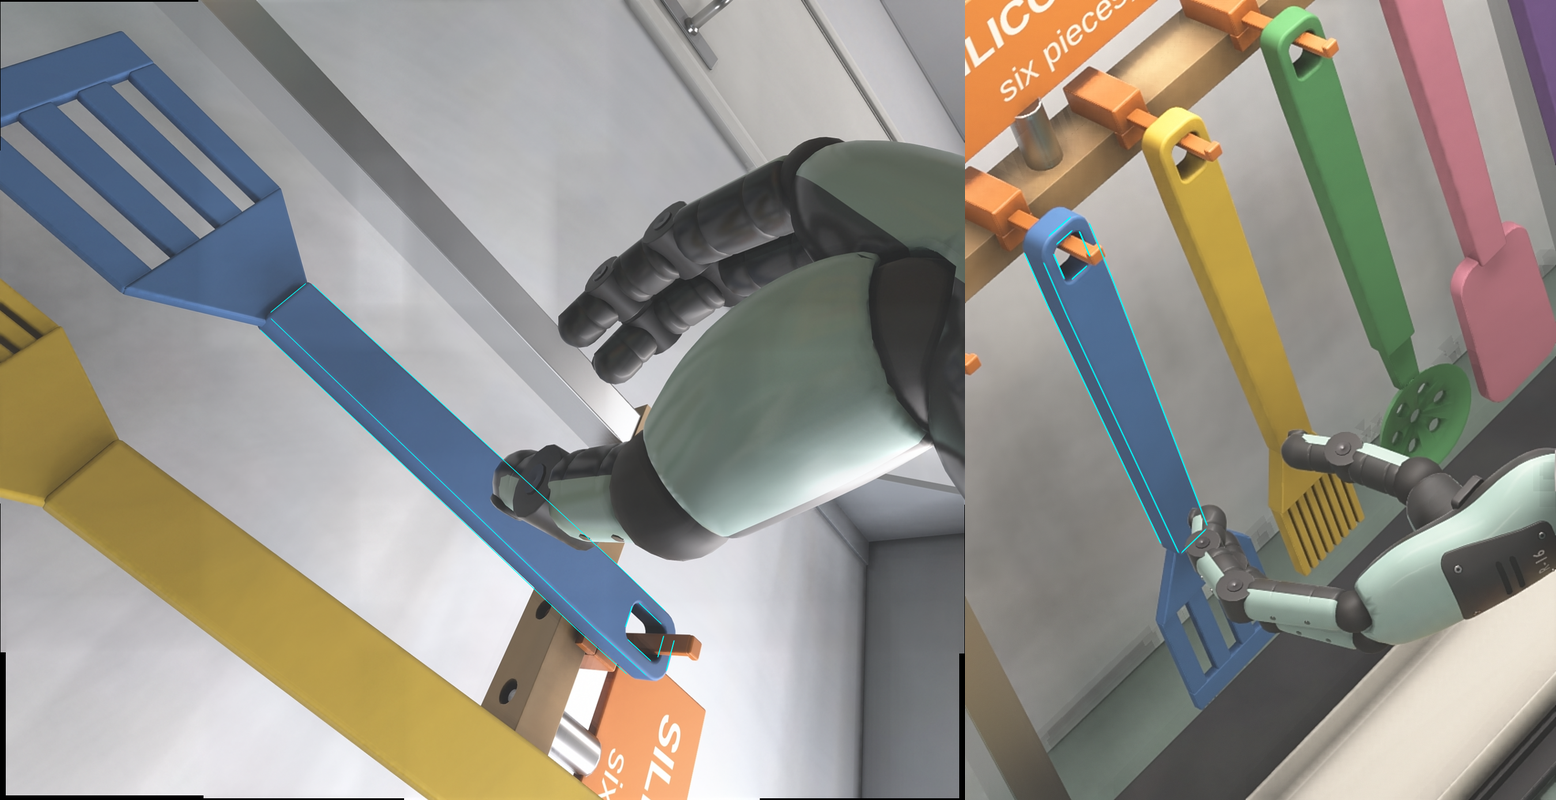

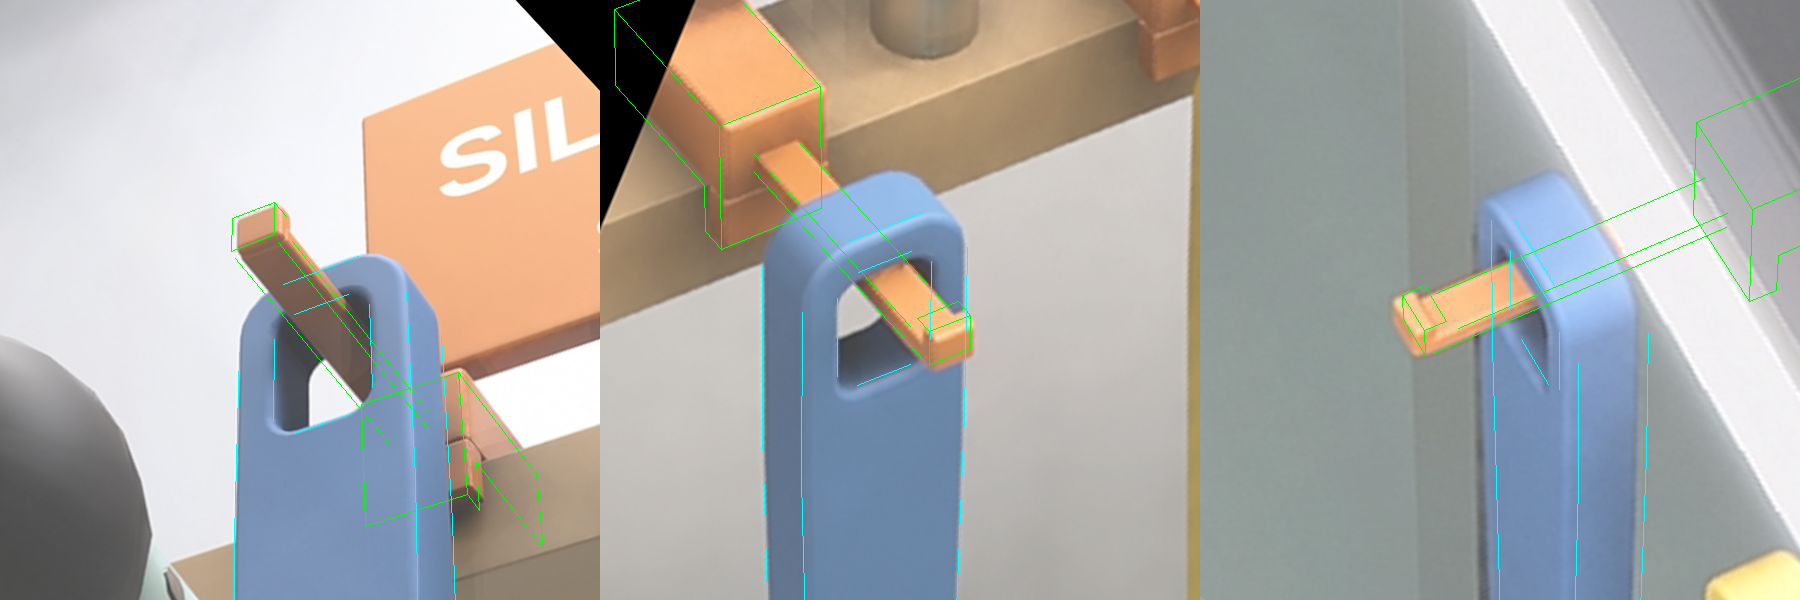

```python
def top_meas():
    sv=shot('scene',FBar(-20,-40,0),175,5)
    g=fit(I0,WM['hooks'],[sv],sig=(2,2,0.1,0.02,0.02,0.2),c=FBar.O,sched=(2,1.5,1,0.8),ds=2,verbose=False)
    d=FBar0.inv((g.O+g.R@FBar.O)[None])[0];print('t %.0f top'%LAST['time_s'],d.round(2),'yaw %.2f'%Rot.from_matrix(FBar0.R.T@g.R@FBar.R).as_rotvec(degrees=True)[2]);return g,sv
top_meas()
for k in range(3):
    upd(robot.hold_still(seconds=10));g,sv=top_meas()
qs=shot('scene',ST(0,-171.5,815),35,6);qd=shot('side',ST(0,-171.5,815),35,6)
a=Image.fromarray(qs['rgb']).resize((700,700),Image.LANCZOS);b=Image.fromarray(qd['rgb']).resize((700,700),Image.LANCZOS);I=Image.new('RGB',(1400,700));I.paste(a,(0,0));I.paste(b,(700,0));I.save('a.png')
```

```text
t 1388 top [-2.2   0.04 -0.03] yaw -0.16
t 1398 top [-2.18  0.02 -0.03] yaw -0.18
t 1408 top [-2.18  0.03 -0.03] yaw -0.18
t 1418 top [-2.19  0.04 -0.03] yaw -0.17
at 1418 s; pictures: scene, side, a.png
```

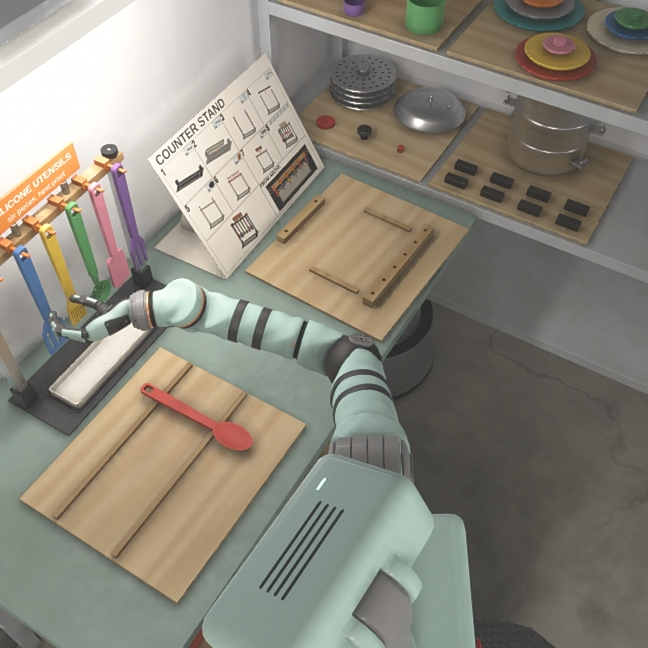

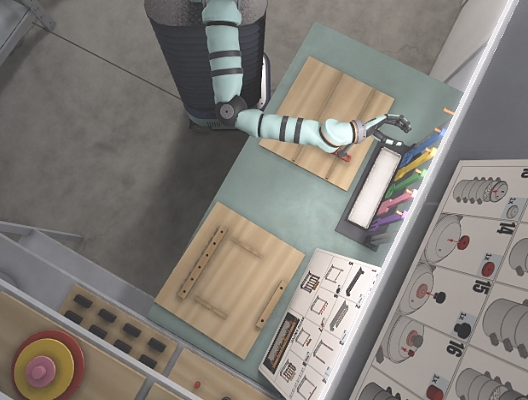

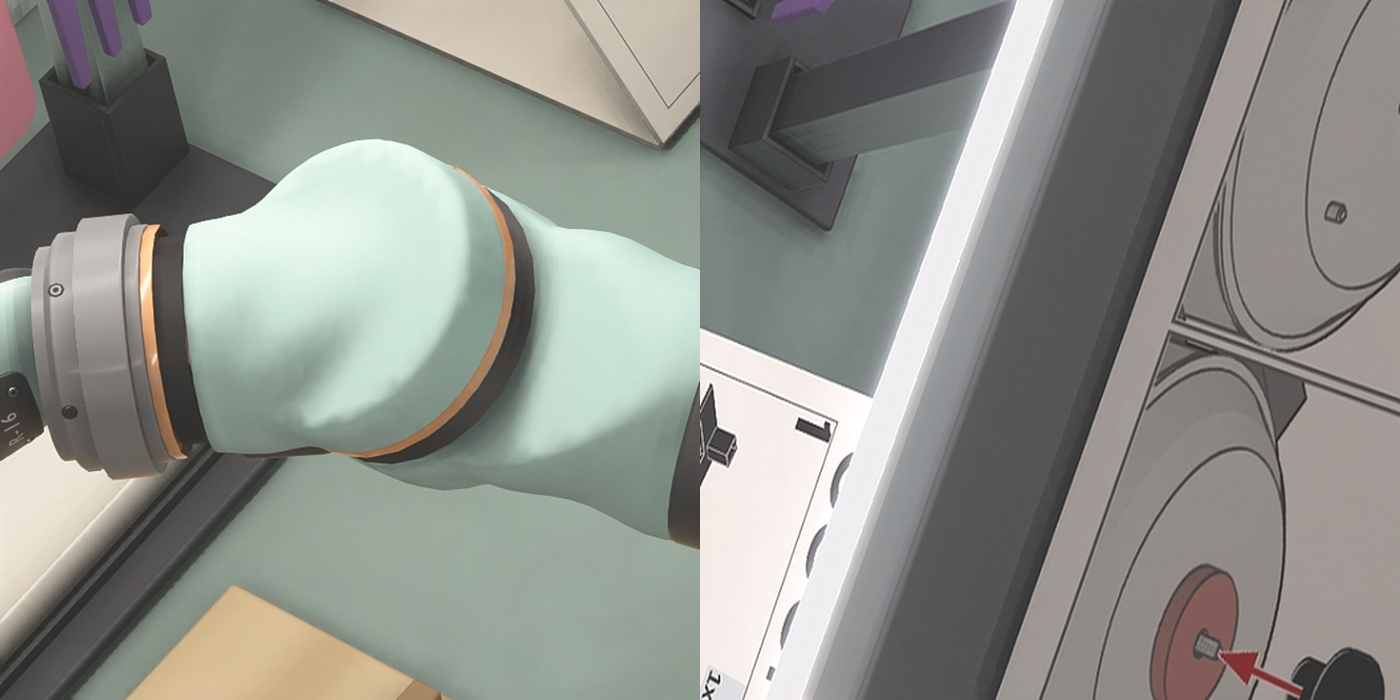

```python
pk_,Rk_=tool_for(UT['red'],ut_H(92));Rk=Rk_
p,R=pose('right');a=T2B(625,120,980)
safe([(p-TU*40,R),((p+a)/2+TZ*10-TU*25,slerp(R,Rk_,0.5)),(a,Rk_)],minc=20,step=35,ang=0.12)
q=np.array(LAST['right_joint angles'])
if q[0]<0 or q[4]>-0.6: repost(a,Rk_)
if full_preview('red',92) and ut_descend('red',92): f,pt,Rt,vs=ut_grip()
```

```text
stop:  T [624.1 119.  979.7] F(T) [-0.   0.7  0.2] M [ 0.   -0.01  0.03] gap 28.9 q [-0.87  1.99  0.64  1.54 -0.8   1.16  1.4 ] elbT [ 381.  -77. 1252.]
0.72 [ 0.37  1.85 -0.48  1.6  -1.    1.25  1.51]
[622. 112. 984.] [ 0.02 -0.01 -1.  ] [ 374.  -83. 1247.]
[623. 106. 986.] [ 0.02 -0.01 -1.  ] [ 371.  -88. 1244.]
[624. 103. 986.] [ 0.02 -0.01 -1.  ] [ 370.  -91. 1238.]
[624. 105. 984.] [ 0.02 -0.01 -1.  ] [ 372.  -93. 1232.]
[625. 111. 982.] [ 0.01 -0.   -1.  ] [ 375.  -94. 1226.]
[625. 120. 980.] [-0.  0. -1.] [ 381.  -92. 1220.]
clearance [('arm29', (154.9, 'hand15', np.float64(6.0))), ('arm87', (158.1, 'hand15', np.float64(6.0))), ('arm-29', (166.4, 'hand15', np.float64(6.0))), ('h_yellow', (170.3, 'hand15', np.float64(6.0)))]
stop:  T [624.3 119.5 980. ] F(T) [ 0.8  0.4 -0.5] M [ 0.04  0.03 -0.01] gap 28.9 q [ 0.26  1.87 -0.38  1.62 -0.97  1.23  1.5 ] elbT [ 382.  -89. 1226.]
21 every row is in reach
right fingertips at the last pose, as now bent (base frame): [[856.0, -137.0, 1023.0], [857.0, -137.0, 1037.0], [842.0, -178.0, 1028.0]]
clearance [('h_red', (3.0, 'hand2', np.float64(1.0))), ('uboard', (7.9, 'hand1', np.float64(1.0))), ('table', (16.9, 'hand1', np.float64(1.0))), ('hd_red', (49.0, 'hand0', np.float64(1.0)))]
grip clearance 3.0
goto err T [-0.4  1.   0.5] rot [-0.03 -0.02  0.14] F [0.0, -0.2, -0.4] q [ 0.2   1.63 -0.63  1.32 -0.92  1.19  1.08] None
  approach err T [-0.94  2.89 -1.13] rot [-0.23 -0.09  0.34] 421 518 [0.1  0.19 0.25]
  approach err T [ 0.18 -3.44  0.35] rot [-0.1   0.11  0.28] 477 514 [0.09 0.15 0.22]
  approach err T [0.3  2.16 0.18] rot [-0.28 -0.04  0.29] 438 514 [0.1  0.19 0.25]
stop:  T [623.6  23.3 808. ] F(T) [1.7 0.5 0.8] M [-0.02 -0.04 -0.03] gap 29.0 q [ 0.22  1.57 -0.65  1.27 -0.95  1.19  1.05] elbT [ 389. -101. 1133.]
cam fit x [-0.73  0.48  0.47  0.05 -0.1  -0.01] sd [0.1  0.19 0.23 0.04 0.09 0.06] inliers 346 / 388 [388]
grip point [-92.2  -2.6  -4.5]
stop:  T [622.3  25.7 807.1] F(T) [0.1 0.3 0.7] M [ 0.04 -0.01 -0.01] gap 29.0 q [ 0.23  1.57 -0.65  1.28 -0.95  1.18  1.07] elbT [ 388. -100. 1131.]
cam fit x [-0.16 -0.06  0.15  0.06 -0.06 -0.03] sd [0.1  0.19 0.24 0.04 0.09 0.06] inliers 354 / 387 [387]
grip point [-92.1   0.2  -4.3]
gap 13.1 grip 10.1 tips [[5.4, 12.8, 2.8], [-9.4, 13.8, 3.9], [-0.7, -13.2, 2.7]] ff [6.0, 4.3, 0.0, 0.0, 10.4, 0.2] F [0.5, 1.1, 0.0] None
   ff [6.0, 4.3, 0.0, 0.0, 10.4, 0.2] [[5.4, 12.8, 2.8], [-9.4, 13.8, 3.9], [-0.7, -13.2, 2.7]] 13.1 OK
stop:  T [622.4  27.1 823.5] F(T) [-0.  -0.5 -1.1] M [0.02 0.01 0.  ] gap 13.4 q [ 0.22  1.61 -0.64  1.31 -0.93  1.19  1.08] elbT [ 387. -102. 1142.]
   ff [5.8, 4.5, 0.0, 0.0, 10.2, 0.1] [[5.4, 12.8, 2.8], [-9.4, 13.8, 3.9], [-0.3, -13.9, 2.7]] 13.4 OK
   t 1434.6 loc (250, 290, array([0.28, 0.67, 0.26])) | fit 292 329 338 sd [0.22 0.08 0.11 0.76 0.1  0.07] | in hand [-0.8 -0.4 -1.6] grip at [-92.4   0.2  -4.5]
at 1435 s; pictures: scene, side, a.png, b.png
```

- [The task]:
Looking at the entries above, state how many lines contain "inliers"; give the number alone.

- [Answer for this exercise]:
2